Silent Days, Silent Dreams
by Allen Say; illus. by the author
Intermediate, Middle School    Levine/Scholastic    64 pp.
10/17    978-0-545-92761-1    $21.99

Born in 1899, James Castle was a deaf, self-taught artist in Idaho who created prodigiously — and privately, until a gallery “discovered” him in his middle age. Say imagines a biography for Castle (told from the perspective of a nephew), painting him as a mute, solitary, bullied child and man whose hermetic representations of the world around him were extraordinary. The illustrations, copious and paneled in a variety of sizes, range from Say’s characteristic fine-lined watercolors to naive-style drawings on notebook paper to cardboard assemblages (made by Say’s wife) to intimate and emotive portraits created with “soot and spit,” a favorite medium of Castle’s. Many of the pictures are imitations of Castle’s own work, and this can cause some confusion, as on a page where realistic pencil sketches of four children sit atop more abstracted, Castle-style, pencil drawings of the same subjects.
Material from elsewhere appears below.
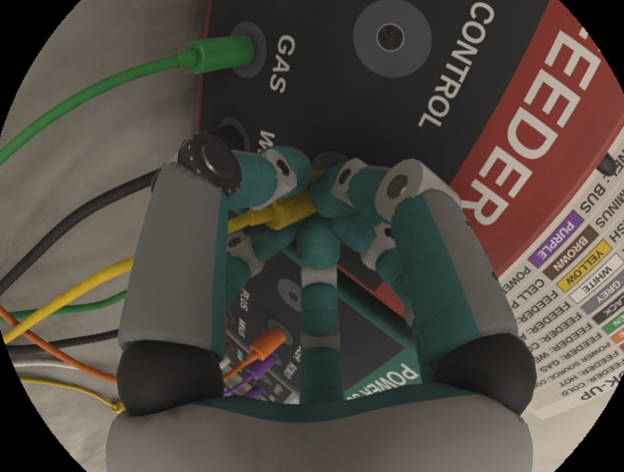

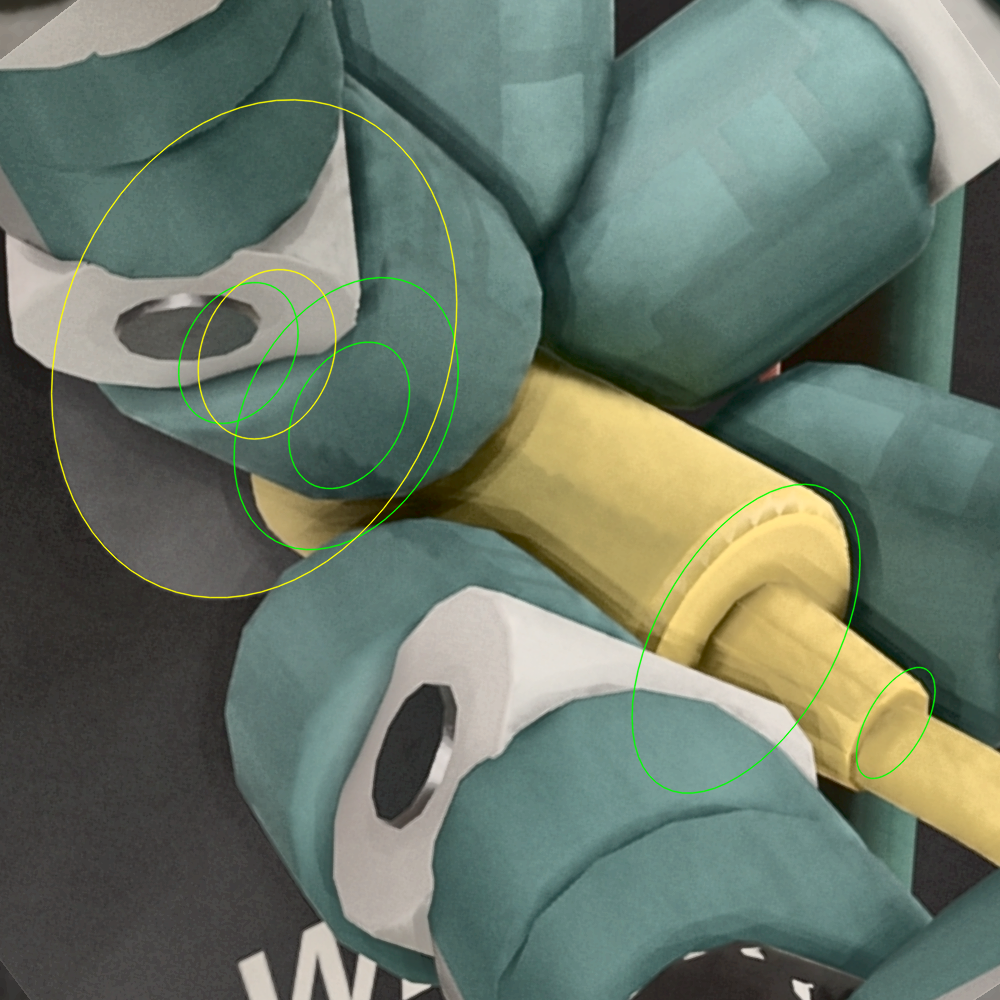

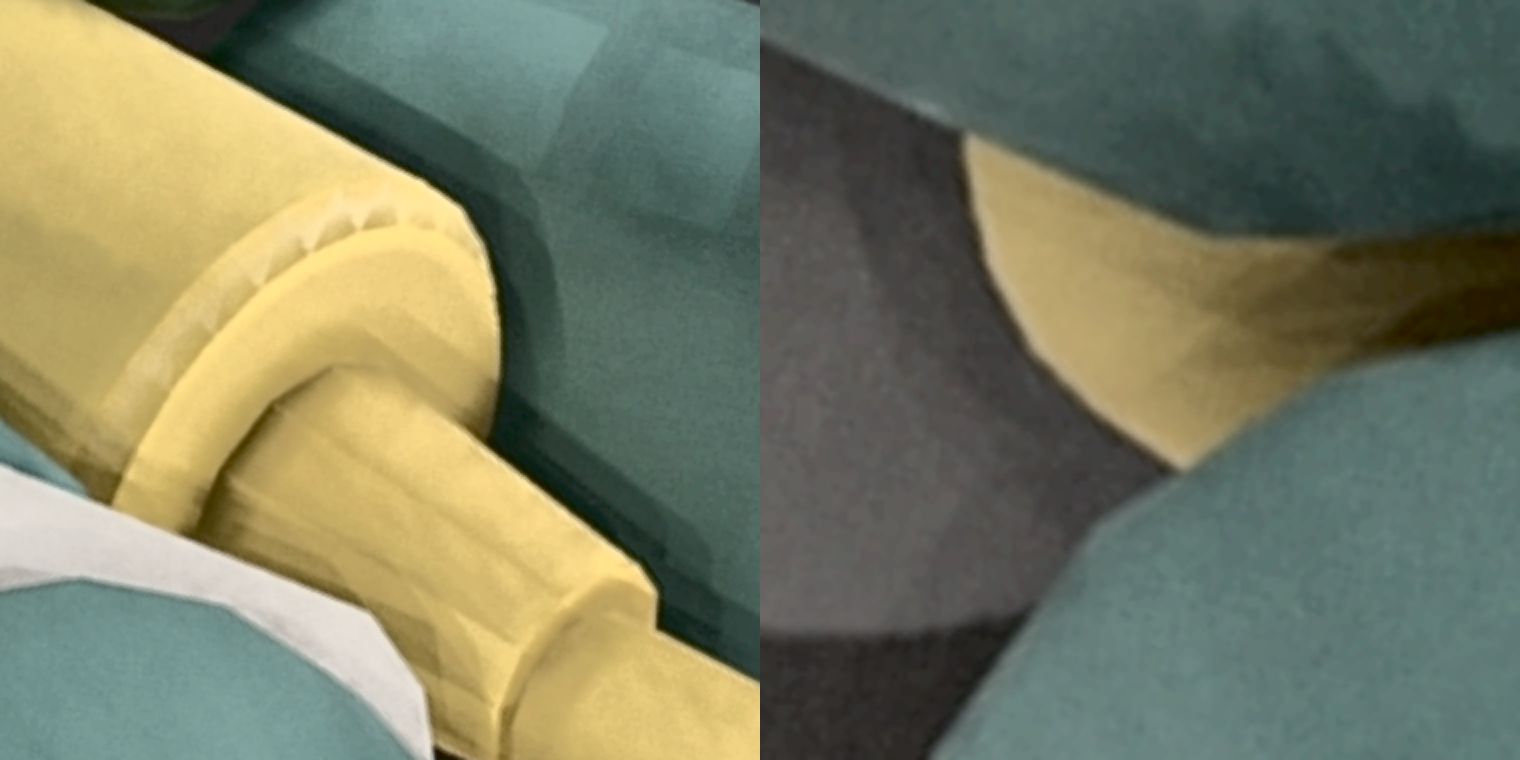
But it’s all Say — as is the choice of subject matter, the artist who is at once removed from and highly attuned to his surroundings. Appended material provides more information about Castle, Say’s techniques, and a bibliography; much of Castle’s own work can be viewed at

From the January/February 2018 issue of The Horn Book Magazine.

Roger Sutton About Roger Sutton

Roger Sutton has been the editor in chief of The Horn Book, Inc, since 1996. He was previously editor of The Bulletin of the Center for Children's Books and a children's and young adult librarian. He received his M.A. in library science from the University of Chicago in 1982 and a B.A. from Pitzer College in 1978. Follow him on Twitter: @RogerReads.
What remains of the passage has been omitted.